というかそもそも、そう簡単な話でもないのだ、これは。

子宮を持って生まれた以上、わたしたち(あえて〝たち〟という書き方をするが)には選択肢があって、それは目の前の食べ物を「食べる」「食べない」だとか行きたいイベントに「行く」「行かない」だとかと同じように、子どもがほしくなってじゃあ突然次の日に「産む」「産まない」みたいに、そういう目先で選択できるものではないのだ。

子どもを産むならせめて35までには、、と考えたとしても結婚後のふたりの時間は2年は欲しいし結婚前には同棲期間もほしい、そしたら30には婚約をするとして、でも恋愛期間は経ないと相手のことを知ることができないから、それまでに出会うとして、、、と考えると、わたしたちにはもう時間がない。こんなことを考えている女性は世の中少なくはないと思うけれど。結婚せずに子どもだけほしい女性がそういう、精子提供とかを考えることも増えたのかもしれないが、それを選択するには自分だけの稼ぎで子どもを養えるようになる必要がある。そんな未来は見えないし、子育てをひとりきりでする自信もない。自分だけで精一杯なんだから。そしてそこには、忘れがちになってしまうけれど、自分が子どもを産むことのできる完全に健康的な身体といえるのだろうか、という怖い一面があるのだ。

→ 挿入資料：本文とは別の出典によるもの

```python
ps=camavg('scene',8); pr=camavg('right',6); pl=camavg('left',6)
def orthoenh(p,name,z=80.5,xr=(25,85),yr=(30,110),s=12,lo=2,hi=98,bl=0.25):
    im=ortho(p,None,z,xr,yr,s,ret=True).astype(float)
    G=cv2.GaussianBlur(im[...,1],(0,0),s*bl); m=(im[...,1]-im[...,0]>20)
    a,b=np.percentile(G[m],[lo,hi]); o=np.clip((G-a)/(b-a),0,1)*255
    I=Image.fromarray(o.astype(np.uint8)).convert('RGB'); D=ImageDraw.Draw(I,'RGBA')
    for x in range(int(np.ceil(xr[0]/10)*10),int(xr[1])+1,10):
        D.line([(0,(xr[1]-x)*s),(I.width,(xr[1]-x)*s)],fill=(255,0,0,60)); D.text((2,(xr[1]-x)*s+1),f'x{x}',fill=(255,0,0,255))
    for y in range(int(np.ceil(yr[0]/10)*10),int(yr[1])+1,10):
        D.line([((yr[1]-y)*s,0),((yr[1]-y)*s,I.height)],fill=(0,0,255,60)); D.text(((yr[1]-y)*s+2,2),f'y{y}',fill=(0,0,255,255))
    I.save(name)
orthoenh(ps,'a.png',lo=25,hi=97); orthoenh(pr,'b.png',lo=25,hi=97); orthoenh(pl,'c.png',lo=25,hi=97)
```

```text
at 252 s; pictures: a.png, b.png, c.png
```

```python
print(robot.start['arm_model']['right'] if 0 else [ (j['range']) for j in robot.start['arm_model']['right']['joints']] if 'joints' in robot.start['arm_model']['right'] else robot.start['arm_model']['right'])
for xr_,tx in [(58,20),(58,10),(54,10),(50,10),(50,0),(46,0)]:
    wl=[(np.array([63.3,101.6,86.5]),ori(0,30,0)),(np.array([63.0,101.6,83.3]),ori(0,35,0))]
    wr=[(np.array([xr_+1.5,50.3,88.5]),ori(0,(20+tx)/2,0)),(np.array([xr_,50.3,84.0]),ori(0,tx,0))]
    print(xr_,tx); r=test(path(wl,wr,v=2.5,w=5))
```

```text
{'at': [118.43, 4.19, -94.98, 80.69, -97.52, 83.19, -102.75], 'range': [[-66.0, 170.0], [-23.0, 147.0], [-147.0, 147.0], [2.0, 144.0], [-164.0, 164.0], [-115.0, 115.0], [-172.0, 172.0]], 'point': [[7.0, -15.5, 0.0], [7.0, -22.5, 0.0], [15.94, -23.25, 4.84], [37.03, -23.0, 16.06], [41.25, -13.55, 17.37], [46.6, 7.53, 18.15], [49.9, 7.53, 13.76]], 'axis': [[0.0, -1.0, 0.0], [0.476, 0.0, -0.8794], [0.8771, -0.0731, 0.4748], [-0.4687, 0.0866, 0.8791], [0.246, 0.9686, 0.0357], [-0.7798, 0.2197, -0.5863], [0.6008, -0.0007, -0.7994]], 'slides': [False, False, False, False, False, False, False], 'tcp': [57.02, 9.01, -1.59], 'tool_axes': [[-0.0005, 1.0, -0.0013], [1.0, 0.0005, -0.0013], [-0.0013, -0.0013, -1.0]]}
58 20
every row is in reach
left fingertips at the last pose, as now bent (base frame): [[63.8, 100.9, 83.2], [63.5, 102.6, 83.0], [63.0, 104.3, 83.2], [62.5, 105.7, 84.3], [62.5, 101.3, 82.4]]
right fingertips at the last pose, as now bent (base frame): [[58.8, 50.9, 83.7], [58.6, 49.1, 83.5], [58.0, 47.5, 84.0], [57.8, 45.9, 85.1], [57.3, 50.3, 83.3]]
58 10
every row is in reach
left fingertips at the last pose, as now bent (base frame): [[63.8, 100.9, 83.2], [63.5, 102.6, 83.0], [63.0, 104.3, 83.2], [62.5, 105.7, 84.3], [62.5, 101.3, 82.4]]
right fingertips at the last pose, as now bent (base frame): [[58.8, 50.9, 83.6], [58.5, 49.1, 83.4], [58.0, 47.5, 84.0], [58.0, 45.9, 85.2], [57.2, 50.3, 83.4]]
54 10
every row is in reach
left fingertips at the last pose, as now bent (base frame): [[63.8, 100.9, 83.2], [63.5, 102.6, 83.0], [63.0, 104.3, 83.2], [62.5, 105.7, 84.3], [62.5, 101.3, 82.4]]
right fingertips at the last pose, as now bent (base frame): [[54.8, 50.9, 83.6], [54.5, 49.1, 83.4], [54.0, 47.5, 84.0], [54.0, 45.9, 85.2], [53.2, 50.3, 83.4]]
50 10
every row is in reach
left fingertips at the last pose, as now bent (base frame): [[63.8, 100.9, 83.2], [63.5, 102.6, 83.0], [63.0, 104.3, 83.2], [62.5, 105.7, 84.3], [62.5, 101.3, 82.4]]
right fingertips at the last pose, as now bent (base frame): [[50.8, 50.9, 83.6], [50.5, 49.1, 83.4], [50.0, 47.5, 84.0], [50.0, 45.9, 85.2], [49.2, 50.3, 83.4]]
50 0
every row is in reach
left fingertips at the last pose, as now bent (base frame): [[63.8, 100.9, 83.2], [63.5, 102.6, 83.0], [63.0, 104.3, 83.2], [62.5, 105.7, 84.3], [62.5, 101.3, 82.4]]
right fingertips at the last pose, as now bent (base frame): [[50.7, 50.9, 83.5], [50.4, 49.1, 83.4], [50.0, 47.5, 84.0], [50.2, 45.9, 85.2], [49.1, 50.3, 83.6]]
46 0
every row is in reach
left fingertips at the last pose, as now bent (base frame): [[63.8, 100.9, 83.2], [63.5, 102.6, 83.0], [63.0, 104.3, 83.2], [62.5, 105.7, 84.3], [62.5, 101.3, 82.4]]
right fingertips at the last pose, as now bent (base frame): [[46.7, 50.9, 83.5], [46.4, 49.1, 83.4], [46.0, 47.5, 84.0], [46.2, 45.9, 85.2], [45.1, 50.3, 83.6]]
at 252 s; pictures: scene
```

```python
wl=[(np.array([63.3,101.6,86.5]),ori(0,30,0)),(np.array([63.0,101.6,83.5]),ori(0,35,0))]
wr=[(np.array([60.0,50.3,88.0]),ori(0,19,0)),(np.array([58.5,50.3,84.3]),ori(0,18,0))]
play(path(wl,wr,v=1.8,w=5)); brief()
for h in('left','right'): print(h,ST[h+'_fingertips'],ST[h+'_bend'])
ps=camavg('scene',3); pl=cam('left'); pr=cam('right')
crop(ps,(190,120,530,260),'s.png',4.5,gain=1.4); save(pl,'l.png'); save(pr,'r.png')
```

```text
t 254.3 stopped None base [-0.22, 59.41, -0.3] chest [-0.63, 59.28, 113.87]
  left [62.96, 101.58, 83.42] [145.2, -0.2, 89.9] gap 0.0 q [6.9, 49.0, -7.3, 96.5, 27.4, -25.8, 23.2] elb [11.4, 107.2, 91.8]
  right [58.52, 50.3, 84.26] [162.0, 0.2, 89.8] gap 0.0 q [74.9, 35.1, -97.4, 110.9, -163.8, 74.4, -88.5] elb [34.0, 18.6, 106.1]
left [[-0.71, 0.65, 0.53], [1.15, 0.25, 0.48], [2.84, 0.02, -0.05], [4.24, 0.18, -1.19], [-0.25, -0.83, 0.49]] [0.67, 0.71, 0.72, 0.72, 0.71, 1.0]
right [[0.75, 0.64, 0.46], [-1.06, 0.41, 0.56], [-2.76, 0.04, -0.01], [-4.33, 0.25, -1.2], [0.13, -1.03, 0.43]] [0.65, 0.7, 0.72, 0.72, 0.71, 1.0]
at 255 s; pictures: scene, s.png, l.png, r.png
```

イムリミットがどんどん刻一刻と迫ってくる。でも正直それどころじゃない、という気持ちと、今から考えておかないと取り返しがつかなくなるという事実にもみくちゃにされる。取り返しがつかなくなるって、んなおおげさな…と人は思うかもしれないが、おおげさなことなんだよ、これが。今のわたしはまだ平気かもしれないが、10年後のわたしはどうだろうか。寂しい夜に耐え切れなくなって「もうダメだ~」の状態になってしまいやしないか。もちろんそうならないためのパートナーや家族の存在は、あまりいいものとはいえないかもしれないけれど。守るものがあれば強くなるんだってさ、と無責任に歌う人間がいるからこそなんにも持っていないわたしはいつまでたっても強くなれないような気がしてやまない。

答えが出ない。

わたしにはないものをみんなが持っている気がする。

自分を抱きしめてないと壊れそう。殺してくれ。